Réussir une fusion-acquisition, aujourd’hui, suppose de dépasser la logique purement financière et de s’attaquer résolument aux zones grises de l’intégration. De plus en plus, la mission d’un manager de transition s’impose. Son œil extérieur et son agilité permettent de conduire le changement durant les périodes les plus délicates, notamment lors des rapprochements transfrontaliers. Un autre point revient en force : soigner la gestion post-fusion, bien trop souvent reléguée au second plan.

Certains leviers émergent clairement pour limiter les échecs :

  • Mobiliser les équipes terrain très en amont, et pas seulement le sommet des organisations.
  • Aller au-delà du discours pour analyser en profondeur la compatibilité réelle des cultures d’entreprise.
  • Ne pas négliger l’intégration technique, notamment les systèmes d’information, pour éviter blocages et mauvaises surprises.

Ouvrir plus largement le processus de préparation favorise la détection des résistances, sécurise le parcours de croissance et permet de bâtir des synergies factuelles, pas seulement théoriques.
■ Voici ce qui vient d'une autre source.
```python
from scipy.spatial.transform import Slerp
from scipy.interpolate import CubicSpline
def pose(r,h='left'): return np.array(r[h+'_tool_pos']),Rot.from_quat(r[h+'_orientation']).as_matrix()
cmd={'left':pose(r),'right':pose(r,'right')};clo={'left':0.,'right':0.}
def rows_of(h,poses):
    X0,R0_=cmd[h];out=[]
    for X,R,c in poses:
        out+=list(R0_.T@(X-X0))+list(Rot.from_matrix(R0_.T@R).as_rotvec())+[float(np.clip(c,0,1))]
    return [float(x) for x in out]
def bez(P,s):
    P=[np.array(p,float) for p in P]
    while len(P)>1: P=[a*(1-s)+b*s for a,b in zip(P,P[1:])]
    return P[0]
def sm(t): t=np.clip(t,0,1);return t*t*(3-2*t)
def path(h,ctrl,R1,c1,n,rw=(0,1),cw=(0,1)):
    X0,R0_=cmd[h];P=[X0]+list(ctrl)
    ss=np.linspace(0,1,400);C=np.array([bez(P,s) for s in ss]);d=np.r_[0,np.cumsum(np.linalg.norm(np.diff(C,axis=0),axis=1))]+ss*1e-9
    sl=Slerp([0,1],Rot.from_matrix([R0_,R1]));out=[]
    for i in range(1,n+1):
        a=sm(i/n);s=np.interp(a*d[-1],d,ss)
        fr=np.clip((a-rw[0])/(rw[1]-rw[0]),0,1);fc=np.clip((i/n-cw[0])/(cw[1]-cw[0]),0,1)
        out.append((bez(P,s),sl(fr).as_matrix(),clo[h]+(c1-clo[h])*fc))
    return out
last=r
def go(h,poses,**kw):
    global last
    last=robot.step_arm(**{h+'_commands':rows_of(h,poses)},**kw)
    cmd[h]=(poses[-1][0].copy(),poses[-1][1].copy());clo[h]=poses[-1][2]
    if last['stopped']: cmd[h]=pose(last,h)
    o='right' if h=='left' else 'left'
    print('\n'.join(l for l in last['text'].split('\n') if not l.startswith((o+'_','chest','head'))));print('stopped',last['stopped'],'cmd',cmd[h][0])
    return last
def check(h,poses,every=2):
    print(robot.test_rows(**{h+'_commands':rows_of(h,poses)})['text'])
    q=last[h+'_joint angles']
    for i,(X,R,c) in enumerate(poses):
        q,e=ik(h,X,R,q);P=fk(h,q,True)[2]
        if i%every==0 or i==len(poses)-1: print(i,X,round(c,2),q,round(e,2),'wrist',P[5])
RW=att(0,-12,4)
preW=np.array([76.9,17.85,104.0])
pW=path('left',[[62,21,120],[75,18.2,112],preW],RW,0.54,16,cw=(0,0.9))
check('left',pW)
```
L’environnement monétaire impose aussi sa cadence. Les exigences de rentabilité montent, le financement se durcit, les cycles de rachat se raccourcissent. Défendre une stratégie de fusion, c’est désormais accepter d’avancer d’un pas mesuré, d’adapter les plans en temps réel et de se prémunir contre les coups d’éclat sans lendemain.

Dans l’arène des fusions-acquisitions, le verdict ne tombe jamais immédiatement. Au bout du compte, ce sont les équipes qui écrivent le scénario, bien après que tous les regards se sont détournés pour scruter le prochain deal.